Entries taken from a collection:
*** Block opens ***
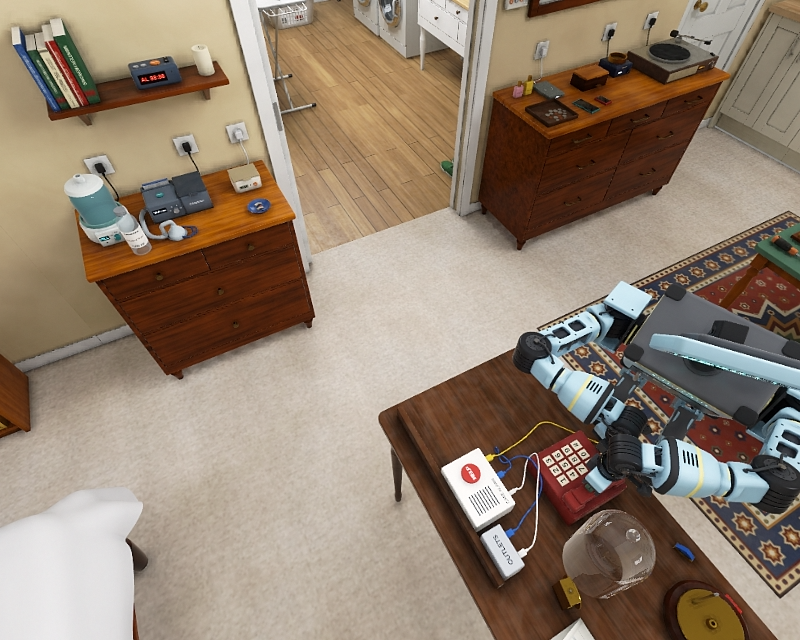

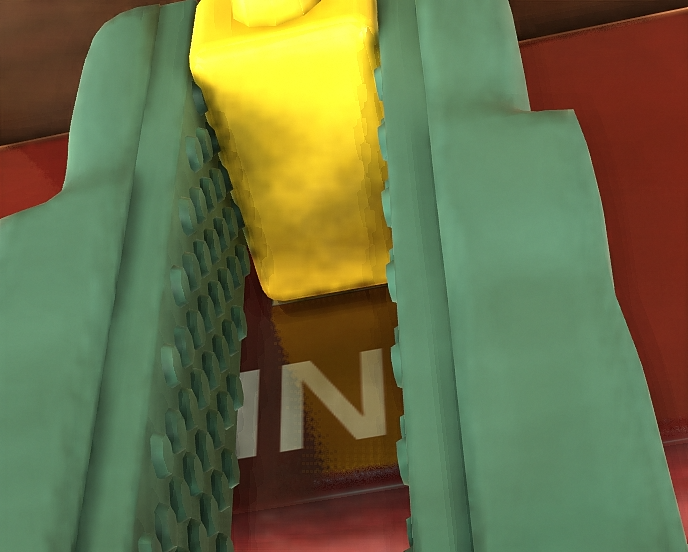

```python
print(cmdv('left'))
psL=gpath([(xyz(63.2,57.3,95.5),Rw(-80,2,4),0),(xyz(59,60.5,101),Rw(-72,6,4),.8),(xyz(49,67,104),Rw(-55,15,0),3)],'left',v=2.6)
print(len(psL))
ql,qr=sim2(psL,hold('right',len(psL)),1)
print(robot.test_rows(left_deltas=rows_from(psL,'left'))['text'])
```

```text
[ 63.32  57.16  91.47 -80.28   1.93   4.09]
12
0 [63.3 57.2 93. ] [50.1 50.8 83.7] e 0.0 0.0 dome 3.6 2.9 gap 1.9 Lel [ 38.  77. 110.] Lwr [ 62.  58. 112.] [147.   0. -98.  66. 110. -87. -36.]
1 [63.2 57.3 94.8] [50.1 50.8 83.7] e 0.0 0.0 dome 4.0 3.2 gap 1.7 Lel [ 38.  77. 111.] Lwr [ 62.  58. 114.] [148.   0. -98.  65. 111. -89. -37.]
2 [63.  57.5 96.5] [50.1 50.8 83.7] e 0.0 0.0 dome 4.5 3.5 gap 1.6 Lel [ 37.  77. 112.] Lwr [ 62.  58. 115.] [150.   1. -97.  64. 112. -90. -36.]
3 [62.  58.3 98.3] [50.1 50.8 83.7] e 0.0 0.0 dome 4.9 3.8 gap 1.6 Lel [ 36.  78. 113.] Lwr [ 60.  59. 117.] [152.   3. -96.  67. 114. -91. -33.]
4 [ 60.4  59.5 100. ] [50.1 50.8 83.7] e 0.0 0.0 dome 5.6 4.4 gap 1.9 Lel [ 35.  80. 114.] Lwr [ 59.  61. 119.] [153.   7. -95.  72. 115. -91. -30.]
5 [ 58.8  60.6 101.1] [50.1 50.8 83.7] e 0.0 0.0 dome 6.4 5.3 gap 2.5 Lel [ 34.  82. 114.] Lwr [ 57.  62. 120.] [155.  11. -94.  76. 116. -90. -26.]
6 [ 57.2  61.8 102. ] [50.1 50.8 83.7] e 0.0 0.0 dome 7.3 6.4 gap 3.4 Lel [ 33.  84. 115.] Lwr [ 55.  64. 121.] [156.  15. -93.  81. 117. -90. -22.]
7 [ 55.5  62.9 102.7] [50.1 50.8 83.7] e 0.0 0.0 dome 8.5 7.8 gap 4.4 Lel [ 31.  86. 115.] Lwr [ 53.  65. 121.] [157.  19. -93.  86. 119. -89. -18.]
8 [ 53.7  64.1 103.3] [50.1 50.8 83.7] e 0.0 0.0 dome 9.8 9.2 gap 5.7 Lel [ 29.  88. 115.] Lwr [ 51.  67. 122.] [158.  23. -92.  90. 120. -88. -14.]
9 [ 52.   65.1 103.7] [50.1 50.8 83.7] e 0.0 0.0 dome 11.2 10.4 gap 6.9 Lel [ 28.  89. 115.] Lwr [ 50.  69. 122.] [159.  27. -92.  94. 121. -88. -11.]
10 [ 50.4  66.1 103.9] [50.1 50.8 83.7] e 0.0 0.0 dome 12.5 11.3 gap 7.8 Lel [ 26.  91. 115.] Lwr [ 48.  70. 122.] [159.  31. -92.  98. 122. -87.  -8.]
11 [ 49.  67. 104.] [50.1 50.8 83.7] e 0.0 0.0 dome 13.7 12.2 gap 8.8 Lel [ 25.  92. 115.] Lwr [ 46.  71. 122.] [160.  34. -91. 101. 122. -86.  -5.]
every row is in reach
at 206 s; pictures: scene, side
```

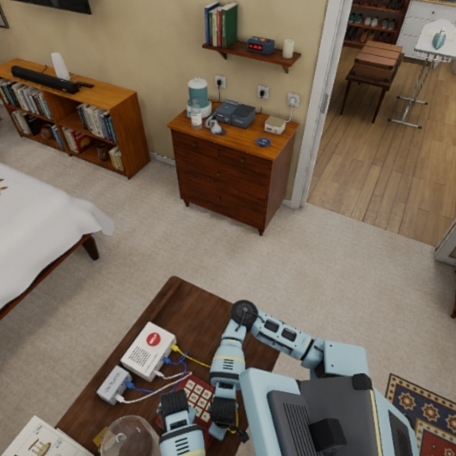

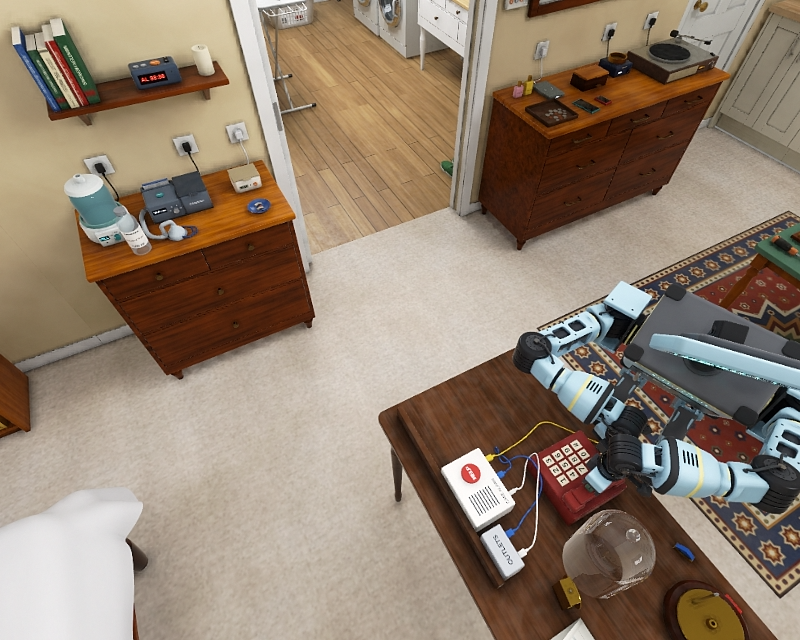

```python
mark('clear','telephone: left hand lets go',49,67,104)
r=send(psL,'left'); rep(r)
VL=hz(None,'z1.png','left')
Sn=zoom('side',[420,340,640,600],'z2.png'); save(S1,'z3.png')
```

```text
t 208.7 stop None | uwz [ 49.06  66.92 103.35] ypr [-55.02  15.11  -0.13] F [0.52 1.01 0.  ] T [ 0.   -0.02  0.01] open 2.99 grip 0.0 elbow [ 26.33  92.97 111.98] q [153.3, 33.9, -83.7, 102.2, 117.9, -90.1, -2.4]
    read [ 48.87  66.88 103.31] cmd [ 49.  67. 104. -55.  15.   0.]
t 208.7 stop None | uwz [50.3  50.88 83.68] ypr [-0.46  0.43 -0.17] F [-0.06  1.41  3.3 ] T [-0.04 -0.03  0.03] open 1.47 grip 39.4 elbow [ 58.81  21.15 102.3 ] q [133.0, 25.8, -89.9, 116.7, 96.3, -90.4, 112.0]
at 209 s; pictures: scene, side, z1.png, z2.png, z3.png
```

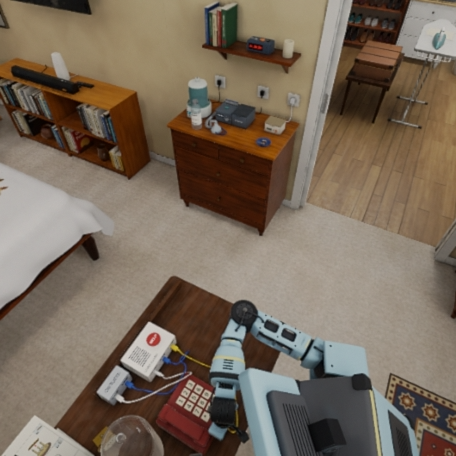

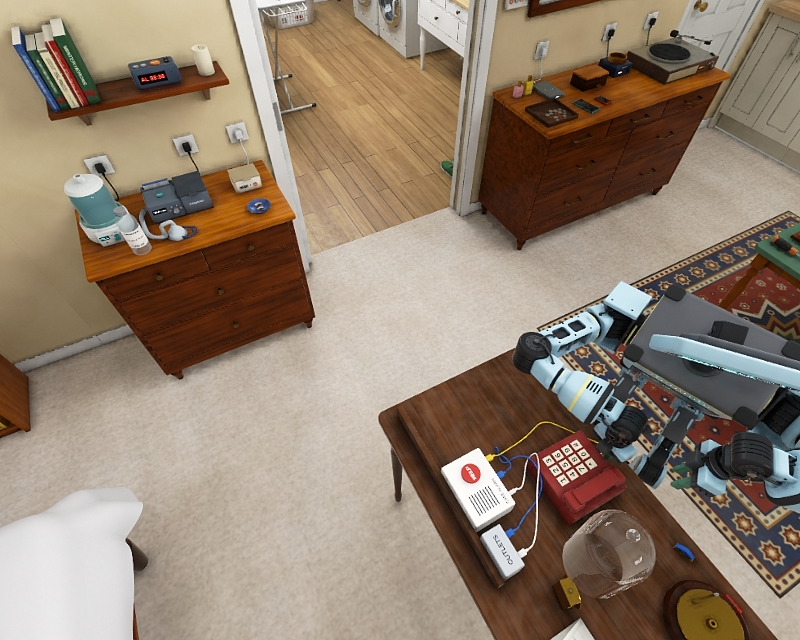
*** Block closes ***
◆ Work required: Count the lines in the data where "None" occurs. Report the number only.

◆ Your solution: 3